Ucraina, più di mille richieste di infermieri e medici dalle Regioni
A pochi giorni dall'entrata in vigore del decreto che consente a professionisti sanitari ucraini di esercitare in Italia fino al 4 marzo 2023, Amsi e Umem tracciano un primo bilancio. Richieste da strutture pubbliche e private e numerose da Rsa. Circa 2.200 i professionisti della sanità ucraini in Italia, tra infermieri, medici e psicologi. Il 95% è donna
Sono più di 1000 le richieste di infermieri e medici ucraini arrivati da tutte le regioni italiane. Lo sottolineano l'Associazione medici di origine straniera in Italia (Amsi) e l'Unione Medica Euro mediterraneo (Umem), che tracciano un primo bilancio degli effetti del decreto “Misure urgenti per l'Ucraina”, pubblicato nella Gazzetta Ufficiale del 21 marzo, che consente a medici e professionisti sanitari ucraini di esercitare la propria professione in Italia fino al 4 marzo 2023.
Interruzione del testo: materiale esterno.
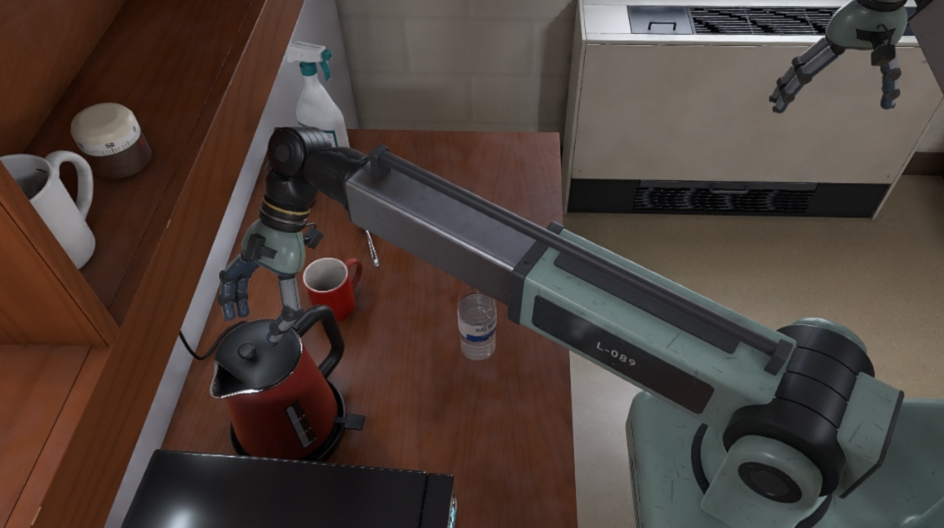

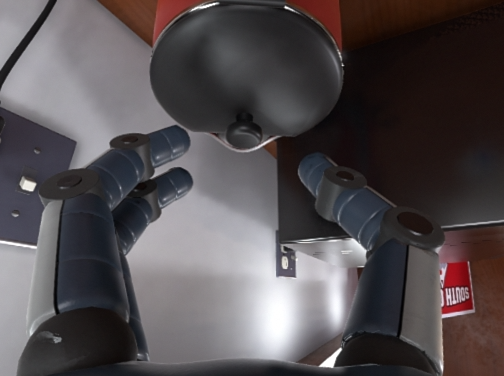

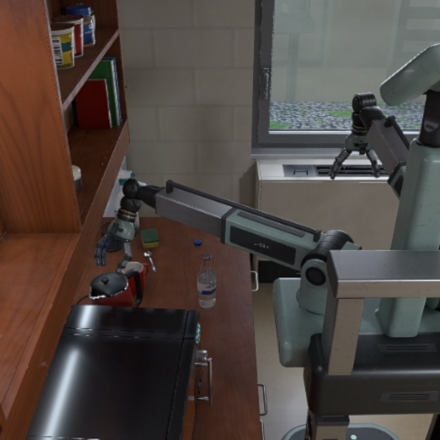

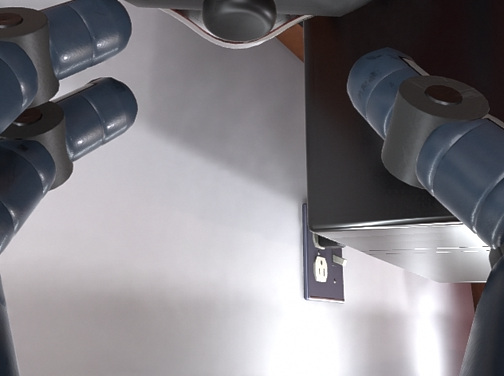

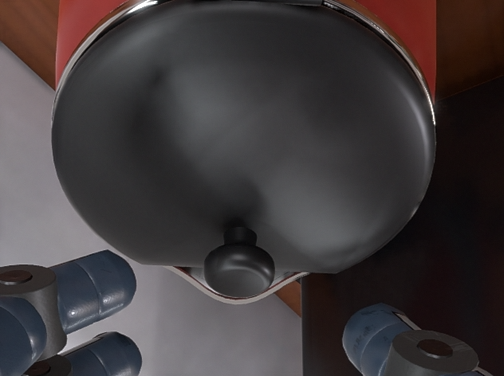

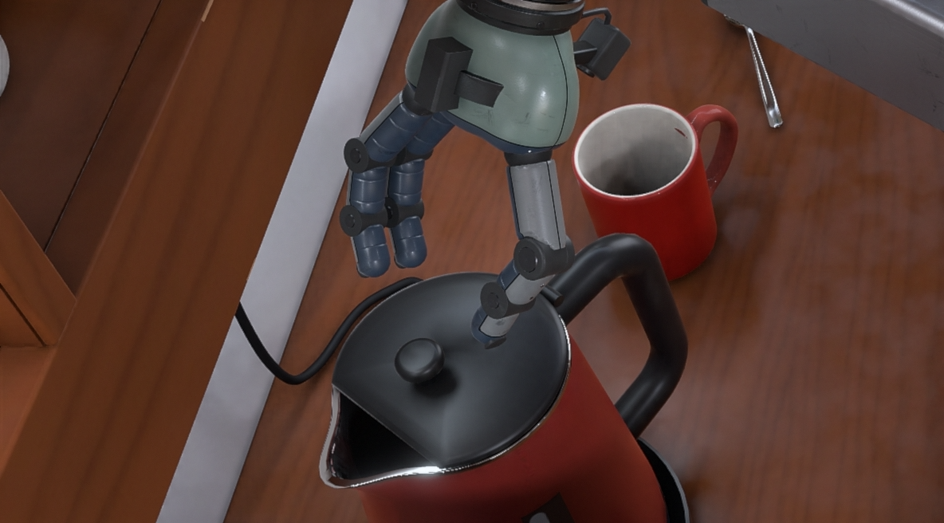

Le richieste, spiegano le organizzazioni, sono arrivate da strutture pubbliche e private e numerose da Rsa; la maggior parte da Veneto (250), Lombardia (130), Piemonte (90), Sicilia (80), Liguria (70), Emilia Romagna (70), Lazio (60), Piemonte (60), Campania (40), Umbria (35), Sardegna (35), Friuli Venezia Giulia (20), Toscana (25), Calabria (15), Abruzzo e Trento (10).
Ad oggi sono circa 2.200 i professionisti della sanità ucraini arrivati in Italia tra infermieri, medici (in maggioranza medici generici) e psicologi. Il 95% sono donne.
A definire le modalità l'Articolo 34 del decreto (“Deroga alla disciplina del riconoscimento delle qualifiche professionali sanitarie per medici ucraini”): è “consentito l'esercizio temporaneo delle qualifiche professionali sanitarie e della qualifica di operatore socio-sanitario ai professionisti cittadini ucraini residenti in Ucraina prima del 24 febbraio 2022 che intendono esercitare nel territorio nazionale, presso strutture sanitarie o sociosanitarie pubbliche o private, una professione sanitaria o la professione di operatore socio-sanitario in base a una qualifica professionale conseguita all'estero regolata da specifiche direttive dell'Unione europea. Le strutture sanitarie interessate possono procedere al reclutamento temporaneo di tali professionisti, muniti del Passaporto europeo delle qualifiche per i rifugiati, con contratti a tempo determinato o con incarichi libero professionali, anche di collaborazione coordinata e continuativa, in deroga all'articolo 7 del decreto legislativo 30 marzo 2001, n. 165 e fermo restando quanto previsto dall'articolo 11, del decreto legge 30 aprile 2019, n. 35, convertito, con modificazioni, dalla Legge 25 giugno 2019, n. 60. Le predette strutture sanitarie forniscono alle regioni e alle province autonome sul cui territorio insistono, nonché' ai relativi Ordini professionali, i nominativi dei professionisti sanitari reclutati ai sensi del presente articolo”.
"L'Amsi e Umem come sempre fanno il loro dovere sotto forma di volontariato e in modo gratuito, difendendo tutti i professionisti della sanità italiani e di origine straniera ed il diritto alla salute. – commenta il presidente Amsi e Umem Foad Aodi, che è anche membro della commissione Salute Globale Fnomceo. - Ci dispiacere leggere numerose polemiche nei confronti dei medici e infermieri ucraini dopo questo decreto, che assomiglia al Decreto Cura Italia Articolo 13, con finalità diverse ma sempre per solidarietà e per un tempo determinato”.
“Chi decide di rimanere in Italia – prosegue Foad Aodi - deve fare la stessa pratica, come hanno fatto i numerosi medici e infermieri stranieri per far riconoscere il loro titolo di laurea in Italia e l'esame in lingua italiano per iscriversi all'Ordine professionale”.
E sul perché la stessa strada non sia stata percorsa per i professionisti di altri paesi come Siria, Iraq, Sudan, Somalia o Tunisia, “deve rispondere il Governo Italiano”, spiega Foad Aodi. “Evitiamo polemiche gratuite e cerchiamo di costruire il nostro presente e futuro su solidarietà, dialogo e rispetto reciproco”. Le associazioni esprimono "solidarietà anche ai professionisti della sanità russi che hanno subito discriminazioni in Italia”.